Unittest supports skipping individual test methods and even whole classes of tests. In addition, it supports marking a test as an “expected failure,” a test that is broken and will fail, but shouldn’t be counted as a failure on a TestResult.

Skipping a test is simply a matter of using the skip() decorator or one of its conditional variants.

Basic skipping looks like this:

class MyTestCase(unittest.TestCase):

    @unittest.skip("demonstrating skipping")
    def test_nothing(self):
        self.fail("shouldn't happen")

    @unittest.skipIf(mylib.__version__ < (1, 3),
                     "not supported in this library version")
    def test_format(self):
        # Tests that work for only a certain version of the library.
        pass

    @unittest.skipUnless(sys.platform.startswith("win"), "requires Windows")
    def test_windows_support(self):
        # windows specific testing code
        pass

This is the output of running the example above in verbose mode:

test_format (__main__.MyTestCase) ... skipped 'not supported in this library version'
test_nothing (__main__.MyTestCase) ... skipped 'demonstrating skipping'
test_windows_support (__main__.MyTestCase) ... skipped 'requires Windows'

----------------------------------------------------------------------
Ran 3 tests in 0.005s

OK (skipped=3)

Classes can be skipped just like methods:

@unittest.skip("showing class skipping")
class MySkippedTestCase(unittest.TestCase):
    def test_not_run(self):
        pass

TestCase.setUp() can also skip the test. This is useful when a resource that needs to be set up is not available.

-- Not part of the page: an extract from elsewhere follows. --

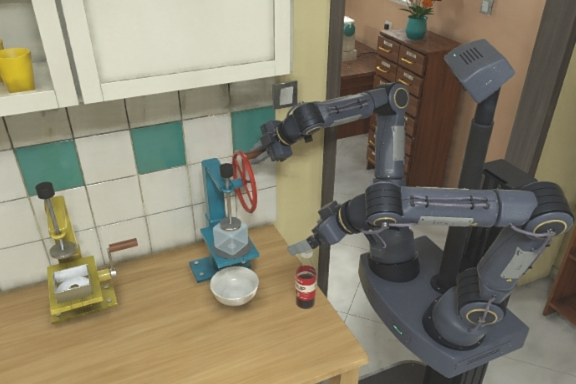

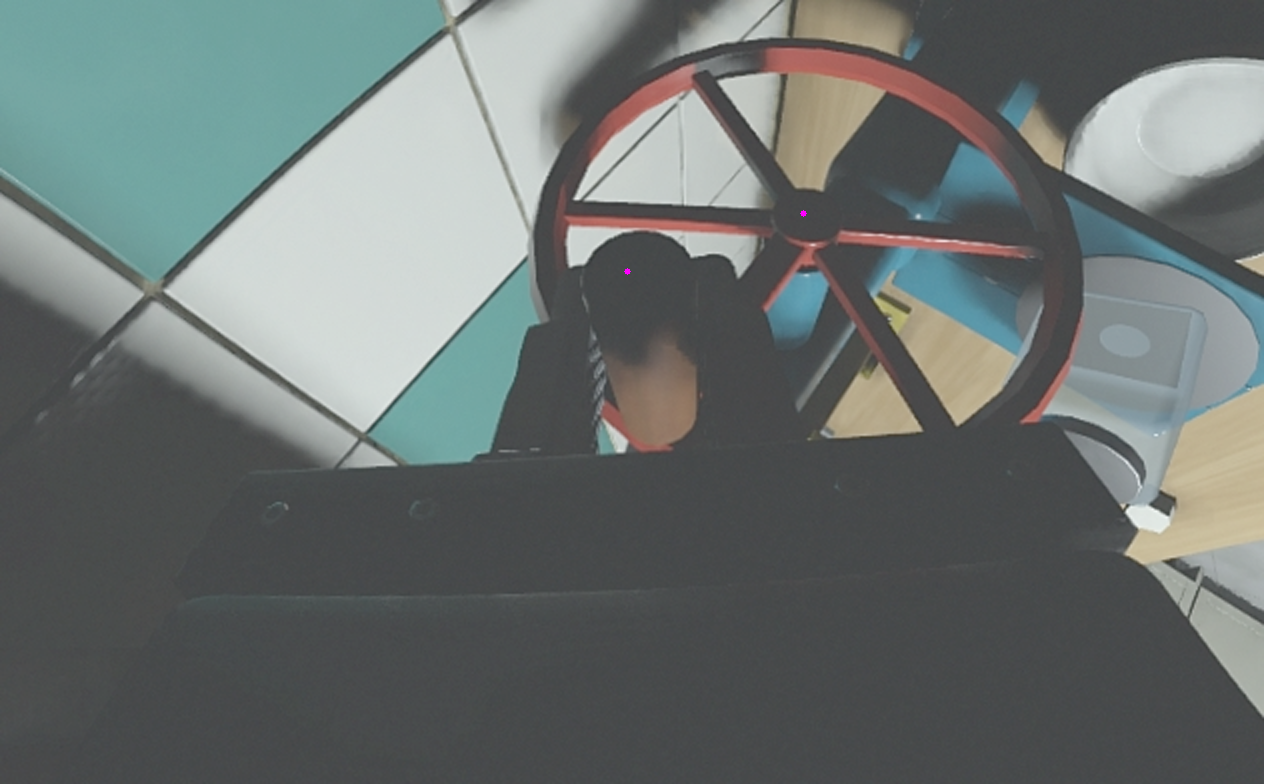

Expected failures use the expectedFailure() decorator.

class ExpectedFailureTestCase(unittest.TestCase):
    @unittest.expectedFailure
    def test_fail(self):
        self.assertEqual(1, 0, "broken")

It’s easy to roll your own skipping decorators by making a decorator that calls skip() on the test when it wants it to be skipped. This decorator skips the test unless the passed object has a certain attribute:

def skipUnlessHasattr(obj, attr):
    if hasattr(obj, attr):
        return lambda func: func
    return unittest.skip("{!r} doesn't have {!r}".format(obj, attr))

The following decorators implement test skipping and expected failures:

unittest.skip(reason)

Unconditionally skip the decorated test. reason should describe why the test is being skipped.

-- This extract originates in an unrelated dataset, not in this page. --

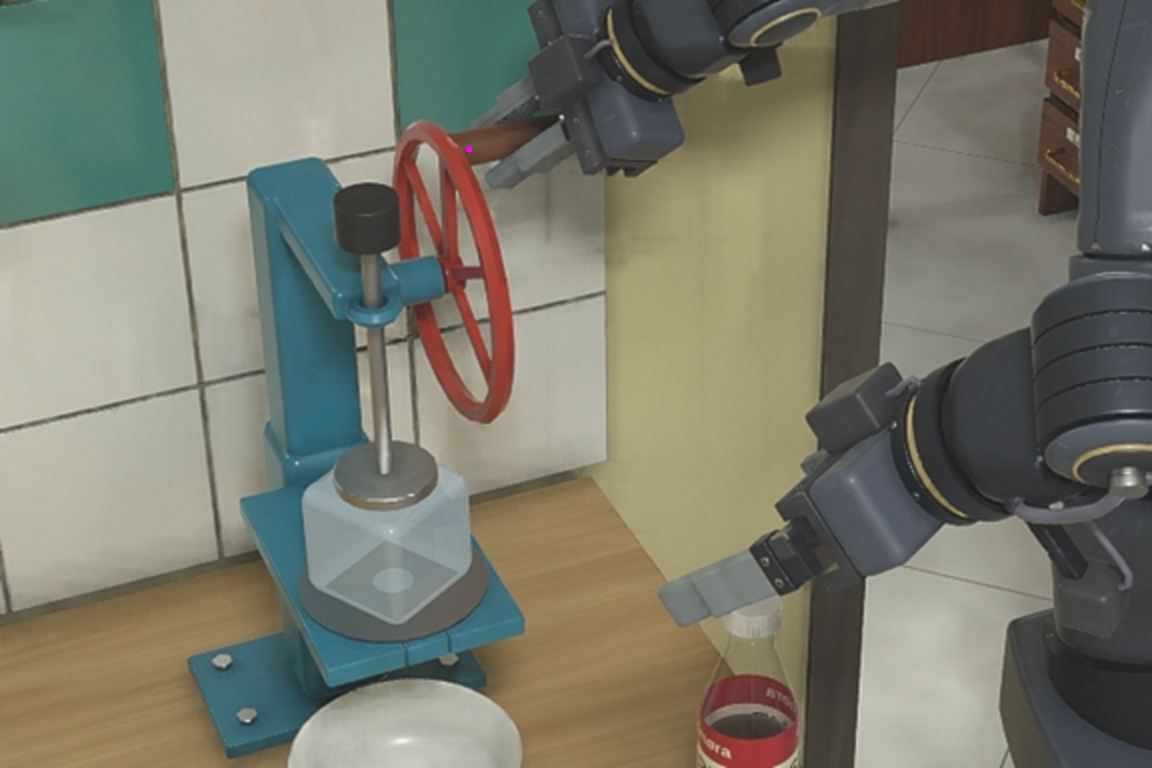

unittest.skipIf(condition, reason)

Skip the decorated test if condition is true.

unittest.skipUnless(condition, reason)

Skip the decorated test unless condition is true.

unittest.expectedFailure()

Mark the test as an expected failure. If the test fails when run, the test is not counted as a failure.

exception unittest.SkipTest(reason)

This exception is raised to skip a test.

Usually you can use TestCase.skipTest() or one of the skipping decorators instead of raising this directly.

Skipped tests will not have setUp() or tearDown() run around them. Skipped classes will not have setUpClass() or tearDownClass() run.

25.3.7. Classes and functions

This section describes in depth the API of unittest.

25.3.7.1. Test cases

class unittest.TestCase(methodName='runTest')

Instances of the TestCase class represent the smallest testable units in the unittest universe. This class is intended to be used as a base class, with specific tests being implemented by concrete subclasses. This class implements the interface needed by the test runner to allow it to drive the test, and methods that the test code can use to check for and report various kinds of failure.

Each instance of TestCase will run a single test method: the method named methodName. If you remember, we had an earlier example that went something like this:

def suite():
    suite = unittest.TestSuite()
    suite.addTest(WidgetTestCase('test_default_size'))
    suite.addTest(WidgetTestCase('test_resize'))
    return suite

Here, we create two instances of WidgetTestCase, each of which runs a single test.

methodName defaults to runTest().

TestCase instances provide three groups of methods: one group used to run the test, another used by the test implementation to check conditions and report failures, and some inquiry methods allowing information about the test itself to be gathered.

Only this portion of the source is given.